Missed opportunities revealed in study of chronic pain care
Problem behavior indicative of addiction is pervasive among chronic pain patients who receive opioid prescriptions at primary-care clinics. Clinicians, however, continue to prescribe addictive drugs such as oxycodone and morphine to the majority of patients with these behaviors despite the availability of alternative therapy that can treat both pain and addiction.
So suggests research (PDF) published Nov. 8 by the Journal of the American Board of Family Medicine. Dr. Lucinda Grande, a clinical instructor of family medicine at the University of Washington, led the study.
Grande, a primary-care doctor who specializes in chronic pain and addiction, said the work reflects the fraught nature of treating such patients, most of whom receive prescriptions at primary-care clinics like the one where she works in Lacey, Washington.
“There are a lot of good doctors out there, and those of us who prescribe opioids see troublesome behavior all the time,” she said. “Patients with addiction problems can be complicated or overwhelming to care for. It’s hard to know whether the patient’s best interest is served by continuing the prescription.”
The study involved 233 patients who received opioid prescriptions from 2011-2013 at a primary-care clinic in Olympia, Washington.
The clinic had put in place an unusually systematic program to track patients prescribed opioids. Researchers identified 11 problem drug behaviors – e.g., requests for early refills, inconsistent urine drug tests – and reviewed the care of the study patients over the span.
The patients with the greatest evidence of an opioid-use disorder were the least likely to continue receiving those prescriptions from the clinic, but opportunities to transition those patients to the drug buprenorphine were missed, Grande said.
Buprenorphine, best known by the brand name Suboxone, is a powerful pain medicine and uniquely safe among opioids. It blocks neural receptors that lead to respiratory depression and overdose death. It also blocks both euphoria and craving for opioids, so effectively treats addiction.
CDC prescription opioids
Unfortunately, only about 3 percent of U.S. primary-care physicians have completed a federally mandated, eight-hour training to prescribe buprenorphine for addiction. (Current law does not allow nurse practitioners or physicians’ assistants to prescribe it for addiction, but this restriction will soon end.)
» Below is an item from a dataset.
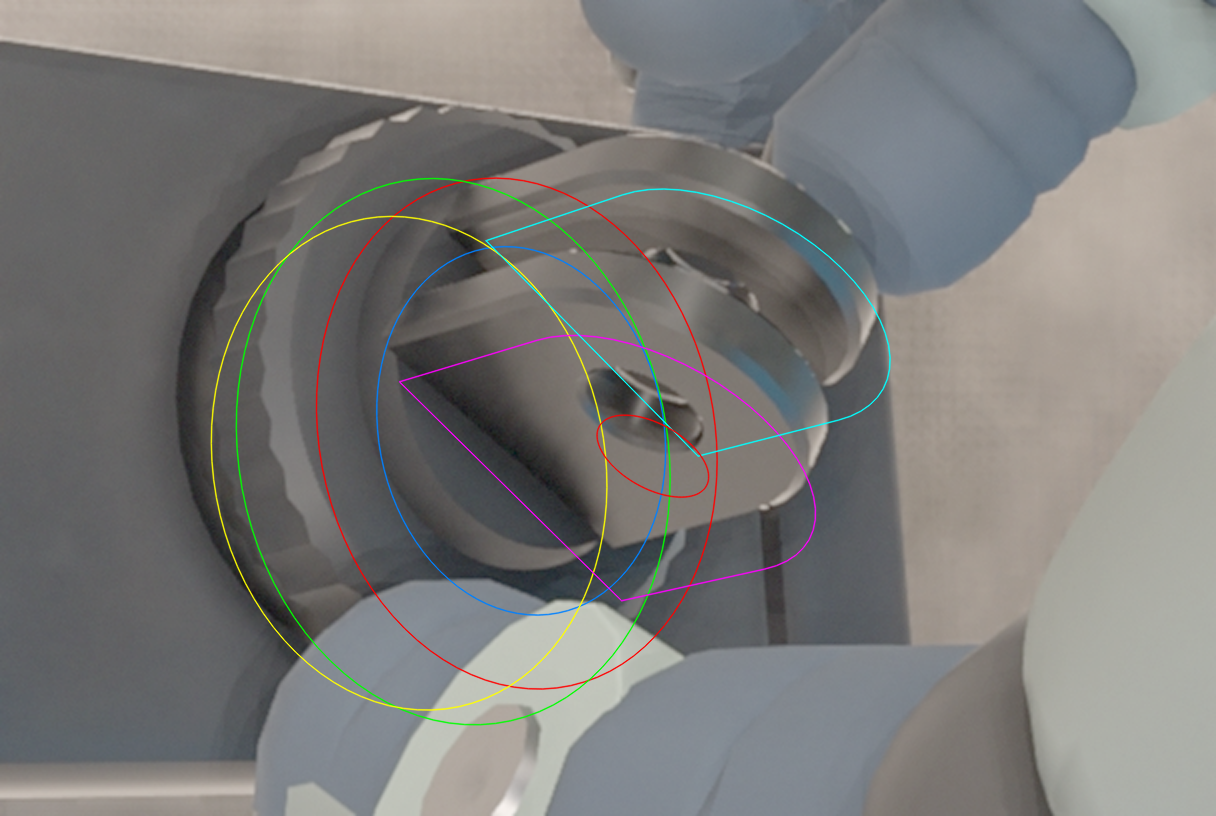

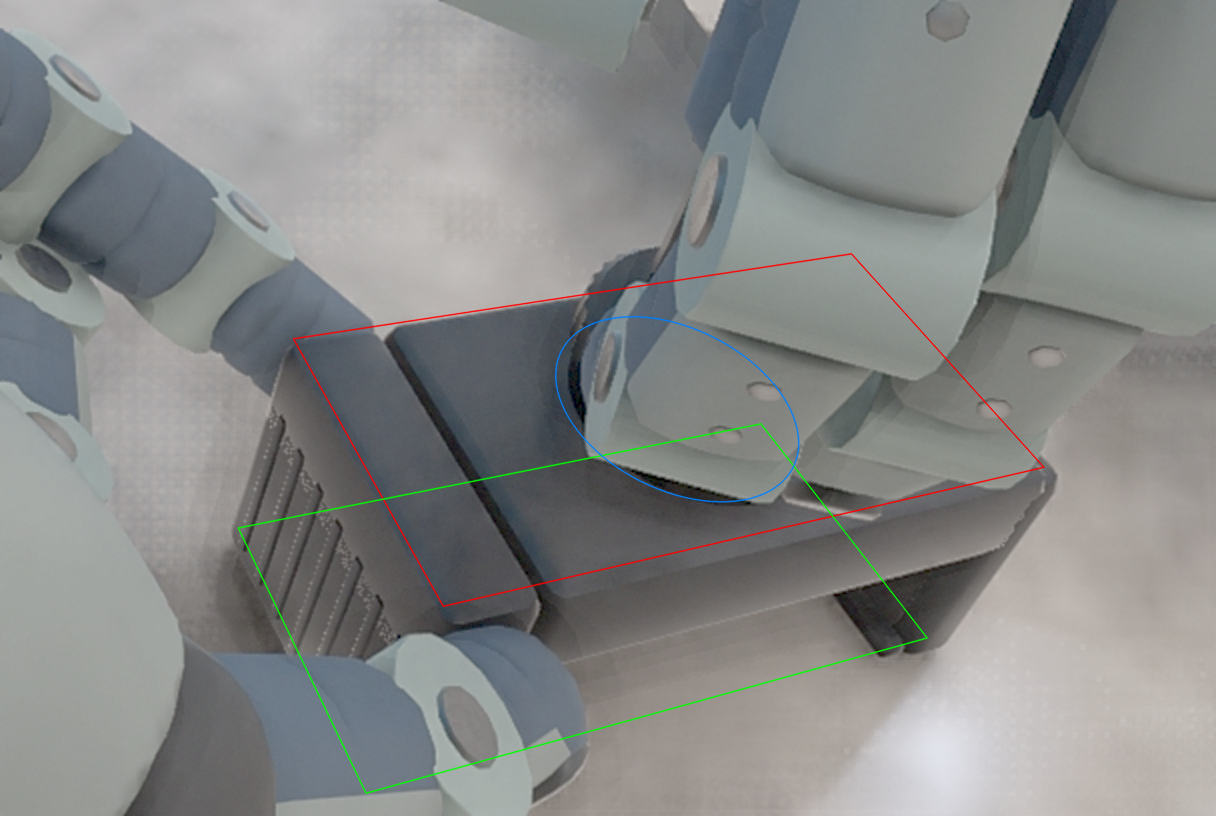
That lack of uptake among front-line physicians has narrowed options for patients with behaviors suggesting addiction.
Doctors often continue the same drug regimen despite the problems, counting on their long-term relationship to provide stability to troubled patients. Referral for addiction treatment is rarely accepted by patients, Grande said, and simply ending opioid prescriptions can lead patients to seek pain pills illicitly or turn to heroin.
“The healthcare system is not responding adequately to this population,” she said. “There is a better way to care for them but it’s not well appreciated by primary-care physicians.”
Studies have shown that most patients who switch from traditional opioids to buprenorphine have reduced pain and improved quality of life. Grande has witnessed these effects among the 75 patients she manages on a buprenorphine regimen. Effective prescribing of the drug takes some understanding of its unique properties, she said, and the mandated training is helpful.
The drug’s safety and lack of addictiveness beg the question: Why not prescribe buprenorphine more widely as a first-line pain medicine?
Grande explained: The drug is FDA-approved to treat pain in a low-dose patch and a high-dose injection, but not in the under-the-tongue form suitable for most chronic-pain patients. Even if pain patients can find a physician willing to prescribe “off-label” – that is, outside of FDA guidance – insurers will not cover such prescriptions and most patients cannot cover the cost.
That compels Grande to have hard conversations with patients who display problem behaviors, asking them to acknowledge an opioid-use disorder so they can get insurance-covered access to a medication better suited to their condition.
“Only when you switch them to buprenorphine do you realize that, in many cases, the problem behavior is specific to the drug, not to the person,” she said.
Primary-care clinics should consider establishing programs to help identify patients with opioid-use disorder. For those patients, clinics should ensure access to evidence-based treatment such as buprenorphine so the patients will not suffer harm when their addictive opioid medications are discontinued, the authors wrote.